Department of Surgery, Oulu University Hospital, Oulu, Finland.
Department of Surgery, Oulu University Hospital, Oulu, Finland.
Int J Surg. 2016 Aug;32:50-7. doi: 10.1016/j.ijsu.2016.06.032. Epub 2016 Jun 22.
This study was planned to investigate the impact of severe bleeding and blood transfusion on the development of stroke after coronary surgery.
This cohort study includes 2357 patients undergoing isolated CABG from the prospective European Coronary Artery Bypass Grafting (E-CABG) registry.
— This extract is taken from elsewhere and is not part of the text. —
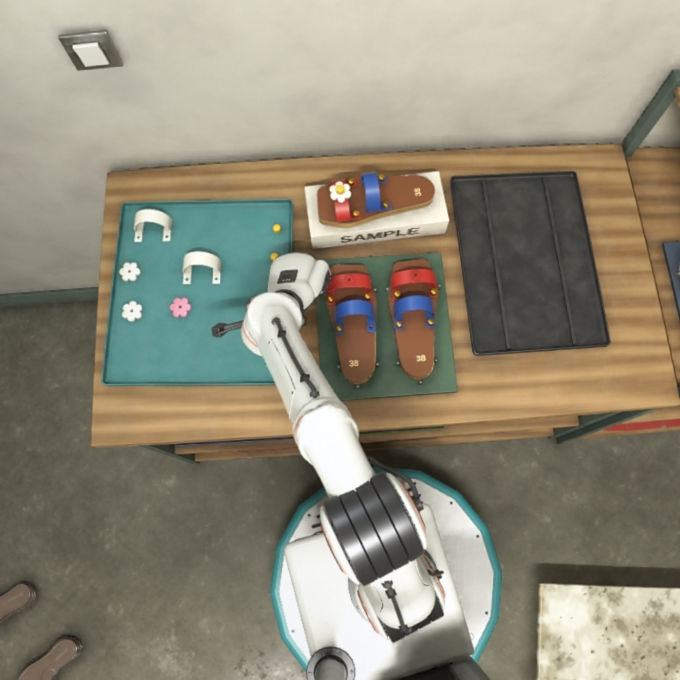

Severity of bleeding was categorized according to the Universal Definition of Perioperative Bleeding (UDPB), E-CABG and PLATO definitions.
Thirty patients (1.3%) suffered postoperative stroke. The amount of transfused red blood cell (RBC) (OR 1.10, 95%CI 1.03-1.18), preoperative use of unfractioned heparin (OR 4.49, 95%CI 1.91-10.60), emergency operation (OR 3.97, 95%CI 1.47-10.74), diseased ascending aorta (OR 4.62, 95%CI 1.37-15.65) and use of cardiopulmonary bypass (p = 0.043, OR 4.85, 95%CI 1.05-22.36) were independent predictors of postoperative stroke. Adjusted analysis showed that UDPB classes 3-4 (crude rate: 3.6% vs. 1.0%; adjusted OR 2.66, 95%CI 1.05-6.73), E-CABG bleeding grades 2-3 (crudes rate: 6.3% vs. 0.9%; adjusted OR 5.91, 95%CI 2.43-14.36), and PLATO life-threatening bleeding (crude rate: 2.5% vs. 0.6%, adjusted OR 3.70, 95%CI 1.59-8.64) were associated with an increased risk of stroke compared with no or moderate bleeding.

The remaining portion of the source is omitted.